アイラは何も答えなかった。

「真冬。あれを見て」



彼女が指さす先を見ると――キッチンの正面左、リビングから見て隣の空間はアトリエになっていた。

中央に置かれたイーゼルの周りには、まるで聖人に群がる敬虔な信者の様にずらりと絵が並べられている。

その全ては、雪原で氷漬けにされた人々の絵……かつてイブが魂を込めて描いた絵。

もちろんそのことを知っていた僕は、アトリエに入ると辺りを見渡しながら彼女に告げた。

「アイラが言ってた面白いものってこれのことだよね」

「そうだよ。真冬がまた見たら喜ぶと思って……何しろ、あの子が描いた作品だし」



最後のセリフの部分は、何だか拗ねている様に聞こえた。

やっぱり妬いてるんじゃないだろうか……と僕は思ったけど、雰囲気を壊したくなかったので追及するのはやめておいた。

失われた雪原の絵を見るのは、嬉しいと同時にどこか胸を突き刺すものがあった。

かつてイブはこのログハウスの林を抜けた先にある雪原で、氷漬けになった人々をキャンパスに描いていた。

そうすることでその人々は死なずに済む、この世界が壊れても失われずに済むと信じて止まなかったからだ。

その時の僕はその行為をただ傍観しているだけだったけど今なら分かる。

彼女の行為はとても崇高で、賞賛されるべきものだった。

僕が記憶の中から消し去ろうとした人々を、イブは少しでも僕の中に留めようとしてくれていたのだから。

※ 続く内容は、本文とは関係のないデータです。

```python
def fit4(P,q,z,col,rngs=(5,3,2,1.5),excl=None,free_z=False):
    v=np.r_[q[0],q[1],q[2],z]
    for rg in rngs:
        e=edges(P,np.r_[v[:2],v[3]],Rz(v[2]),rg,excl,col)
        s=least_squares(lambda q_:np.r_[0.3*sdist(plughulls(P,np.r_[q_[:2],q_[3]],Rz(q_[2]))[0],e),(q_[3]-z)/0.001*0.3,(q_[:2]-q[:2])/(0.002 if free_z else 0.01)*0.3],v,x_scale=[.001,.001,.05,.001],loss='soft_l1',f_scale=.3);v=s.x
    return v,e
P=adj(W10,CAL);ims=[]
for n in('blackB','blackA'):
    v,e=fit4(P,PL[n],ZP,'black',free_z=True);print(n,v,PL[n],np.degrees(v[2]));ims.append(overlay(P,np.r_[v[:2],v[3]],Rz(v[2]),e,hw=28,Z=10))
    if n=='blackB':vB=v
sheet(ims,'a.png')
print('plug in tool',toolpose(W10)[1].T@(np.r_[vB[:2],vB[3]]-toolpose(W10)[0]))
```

もしイブがそうしてくれなかったら、僕は現実世界に戻った時今まで出会った人々全てを忘れてしまっていたことだろう、

そんなことを思い返しながら額縁に入った絵を手に取って見ていた僕は……次の瞬間、見慣れない一枚の絵に気付いて思わず目を見開いた。

「どうしたの?」

背後からアイラが声を飛んでくる。

「何か面白い物でも見つけたかしら?」

外から聞こえる鈴の音が、強くなった気がした。

僕はその絵にゆっくり近づき、震える手で額縁を掴む。

その絵に描かれていたのは、長い銀髪と共に氷に封印された女性の絵だった。

しかしその絵は未完成で、目と鼻だけが描かれていない。

しかしその荘厳な体躯と、穏やかに微笑む口元だけで分かった。この絵の正体は――

「ねえ、どうして答えてくれないの?」

鈴の音がバクバクと脈打つ鼓動に呼応して激しくなっていく。

僕がゆっくり振り返ると……アイラは、僕の肩を掴んで地の底から響くような声で囁いた。